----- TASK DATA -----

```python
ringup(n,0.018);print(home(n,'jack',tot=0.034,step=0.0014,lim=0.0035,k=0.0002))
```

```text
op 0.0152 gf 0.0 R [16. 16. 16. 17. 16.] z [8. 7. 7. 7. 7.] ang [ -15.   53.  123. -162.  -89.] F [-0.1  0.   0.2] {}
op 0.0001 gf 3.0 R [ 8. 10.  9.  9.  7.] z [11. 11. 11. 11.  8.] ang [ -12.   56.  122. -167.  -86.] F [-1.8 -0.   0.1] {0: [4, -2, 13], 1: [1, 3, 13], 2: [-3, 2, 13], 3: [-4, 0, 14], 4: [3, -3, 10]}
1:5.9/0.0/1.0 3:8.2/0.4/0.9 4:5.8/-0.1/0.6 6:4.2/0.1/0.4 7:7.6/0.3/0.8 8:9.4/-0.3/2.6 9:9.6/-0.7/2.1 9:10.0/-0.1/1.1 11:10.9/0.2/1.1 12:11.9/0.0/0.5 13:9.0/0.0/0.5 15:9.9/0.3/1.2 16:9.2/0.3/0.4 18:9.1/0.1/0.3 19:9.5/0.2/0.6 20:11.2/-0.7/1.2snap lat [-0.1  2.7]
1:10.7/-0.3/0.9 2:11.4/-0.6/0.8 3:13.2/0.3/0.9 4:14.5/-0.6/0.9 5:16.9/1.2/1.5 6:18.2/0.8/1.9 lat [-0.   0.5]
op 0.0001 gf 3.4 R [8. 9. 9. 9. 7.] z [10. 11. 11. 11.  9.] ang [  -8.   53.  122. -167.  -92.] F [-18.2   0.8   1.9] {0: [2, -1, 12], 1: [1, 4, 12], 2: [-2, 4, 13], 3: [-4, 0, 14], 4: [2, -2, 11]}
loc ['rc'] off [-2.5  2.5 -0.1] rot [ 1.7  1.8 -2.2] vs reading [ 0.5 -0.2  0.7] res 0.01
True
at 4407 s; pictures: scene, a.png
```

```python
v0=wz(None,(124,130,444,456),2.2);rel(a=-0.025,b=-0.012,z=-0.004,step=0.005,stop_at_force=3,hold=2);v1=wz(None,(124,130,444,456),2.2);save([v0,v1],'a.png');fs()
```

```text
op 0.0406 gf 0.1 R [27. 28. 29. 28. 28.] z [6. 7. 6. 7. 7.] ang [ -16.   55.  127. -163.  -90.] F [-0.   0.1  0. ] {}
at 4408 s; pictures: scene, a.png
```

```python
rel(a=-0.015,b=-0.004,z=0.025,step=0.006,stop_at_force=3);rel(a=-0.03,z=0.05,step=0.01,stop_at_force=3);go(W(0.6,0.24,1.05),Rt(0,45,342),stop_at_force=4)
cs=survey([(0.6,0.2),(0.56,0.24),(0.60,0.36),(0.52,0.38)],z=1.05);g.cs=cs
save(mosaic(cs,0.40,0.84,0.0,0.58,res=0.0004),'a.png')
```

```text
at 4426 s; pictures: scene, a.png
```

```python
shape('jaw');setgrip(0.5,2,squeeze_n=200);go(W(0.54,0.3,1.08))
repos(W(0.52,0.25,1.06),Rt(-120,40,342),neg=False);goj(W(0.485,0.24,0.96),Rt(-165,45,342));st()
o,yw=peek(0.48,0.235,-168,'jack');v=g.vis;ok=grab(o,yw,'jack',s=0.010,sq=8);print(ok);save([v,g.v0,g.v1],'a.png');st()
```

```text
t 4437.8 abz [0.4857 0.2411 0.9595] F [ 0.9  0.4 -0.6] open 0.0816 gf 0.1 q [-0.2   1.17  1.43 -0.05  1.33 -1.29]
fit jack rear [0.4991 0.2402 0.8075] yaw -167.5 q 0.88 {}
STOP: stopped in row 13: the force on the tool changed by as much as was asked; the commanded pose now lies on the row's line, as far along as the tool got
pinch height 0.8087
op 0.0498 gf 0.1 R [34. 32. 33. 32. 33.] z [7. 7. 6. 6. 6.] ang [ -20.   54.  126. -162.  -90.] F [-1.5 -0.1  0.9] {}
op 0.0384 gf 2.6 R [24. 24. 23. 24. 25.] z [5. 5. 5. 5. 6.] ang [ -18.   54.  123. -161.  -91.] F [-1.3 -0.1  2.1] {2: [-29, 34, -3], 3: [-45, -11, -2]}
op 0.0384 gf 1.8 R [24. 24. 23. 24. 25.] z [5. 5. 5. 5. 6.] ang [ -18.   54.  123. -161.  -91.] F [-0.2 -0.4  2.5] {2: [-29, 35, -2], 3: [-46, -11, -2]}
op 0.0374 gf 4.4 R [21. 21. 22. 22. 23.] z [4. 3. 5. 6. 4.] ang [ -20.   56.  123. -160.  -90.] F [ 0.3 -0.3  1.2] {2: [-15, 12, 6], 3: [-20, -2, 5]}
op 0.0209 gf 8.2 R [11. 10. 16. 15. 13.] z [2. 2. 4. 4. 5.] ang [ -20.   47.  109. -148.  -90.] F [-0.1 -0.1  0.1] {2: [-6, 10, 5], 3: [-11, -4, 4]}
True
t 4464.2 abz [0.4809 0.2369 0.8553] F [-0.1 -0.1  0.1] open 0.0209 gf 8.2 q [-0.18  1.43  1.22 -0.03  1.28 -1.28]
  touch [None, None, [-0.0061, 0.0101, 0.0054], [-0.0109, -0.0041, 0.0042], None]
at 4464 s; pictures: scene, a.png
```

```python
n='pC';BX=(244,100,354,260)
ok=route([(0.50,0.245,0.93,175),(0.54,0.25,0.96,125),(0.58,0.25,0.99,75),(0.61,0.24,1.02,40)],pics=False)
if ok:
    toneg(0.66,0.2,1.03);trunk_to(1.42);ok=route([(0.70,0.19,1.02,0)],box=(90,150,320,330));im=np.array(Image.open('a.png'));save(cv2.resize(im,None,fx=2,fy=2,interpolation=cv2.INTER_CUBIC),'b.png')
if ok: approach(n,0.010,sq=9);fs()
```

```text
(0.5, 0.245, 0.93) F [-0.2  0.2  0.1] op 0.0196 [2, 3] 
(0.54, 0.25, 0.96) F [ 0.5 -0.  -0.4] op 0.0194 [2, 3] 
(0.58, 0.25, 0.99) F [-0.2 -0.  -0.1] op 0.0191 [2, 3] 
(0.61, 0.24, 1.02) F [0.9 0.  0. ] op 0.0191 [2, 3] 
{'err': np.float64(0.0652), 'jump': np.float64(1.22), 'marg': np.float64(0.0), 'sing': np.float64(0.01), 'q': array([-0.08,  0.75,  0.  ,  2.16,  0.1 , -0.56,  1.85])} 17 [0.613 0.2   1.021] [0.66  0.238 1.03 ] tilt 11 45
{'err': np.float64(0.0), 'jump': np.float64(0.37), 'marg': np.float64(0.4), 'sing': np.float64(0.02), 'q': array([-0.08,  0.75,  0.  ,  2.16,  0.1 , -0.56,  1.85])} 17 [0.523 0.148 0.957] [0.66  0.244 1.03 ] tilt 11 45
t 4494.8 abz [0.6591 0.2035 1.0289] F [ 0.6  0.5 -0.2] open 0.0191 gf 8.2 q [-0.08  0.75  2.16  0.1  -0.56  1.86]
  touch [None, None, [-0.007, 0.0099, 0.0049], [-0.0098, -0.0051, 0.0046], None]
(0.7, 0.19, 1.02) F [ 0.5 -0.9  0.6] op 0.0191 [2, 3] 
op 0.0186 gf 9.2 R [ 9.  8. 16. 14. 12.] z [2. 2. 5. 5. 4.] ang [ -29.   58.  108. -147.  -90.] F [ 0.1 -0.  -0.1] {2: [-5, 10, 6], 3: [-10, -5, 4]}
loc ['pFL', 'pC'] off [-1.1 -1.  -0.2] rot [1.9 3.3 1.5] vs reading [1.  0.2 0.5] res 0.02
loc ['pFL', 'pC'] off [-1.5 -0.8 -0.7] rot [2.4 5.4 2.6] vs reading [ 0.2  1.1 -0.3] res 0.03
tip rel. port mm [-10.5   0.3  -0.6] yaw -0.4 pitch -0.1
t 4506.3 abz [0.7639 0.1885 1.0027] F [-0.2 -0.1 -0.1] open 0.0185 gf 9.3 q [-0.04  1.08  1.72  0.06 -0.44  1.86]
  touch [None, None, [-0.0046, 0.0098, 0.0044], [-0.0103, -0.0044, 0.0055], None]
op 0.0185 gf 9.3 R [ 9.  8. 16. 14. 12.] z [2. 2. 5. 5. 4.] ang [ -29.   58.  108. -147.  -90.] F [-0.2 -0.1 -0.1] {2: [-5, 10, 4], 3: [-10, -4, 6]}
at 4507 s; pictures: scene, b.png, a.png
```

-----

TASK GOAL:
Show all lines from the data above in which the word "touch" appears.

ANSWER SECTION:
  touch [None, None, [-0.0061, 0.0101, 0.0054], [-0.0109, -0.0041, 0.0042], None]
  touch [None, None, [-0.007, 0.0099, 0.0049], [-0.0098, -0.0051, 0.0046], None]
  touch [None, None, [-0.0046, 0.0098, 0.0044], [-0.0103, -0.0044, 0.0055], None]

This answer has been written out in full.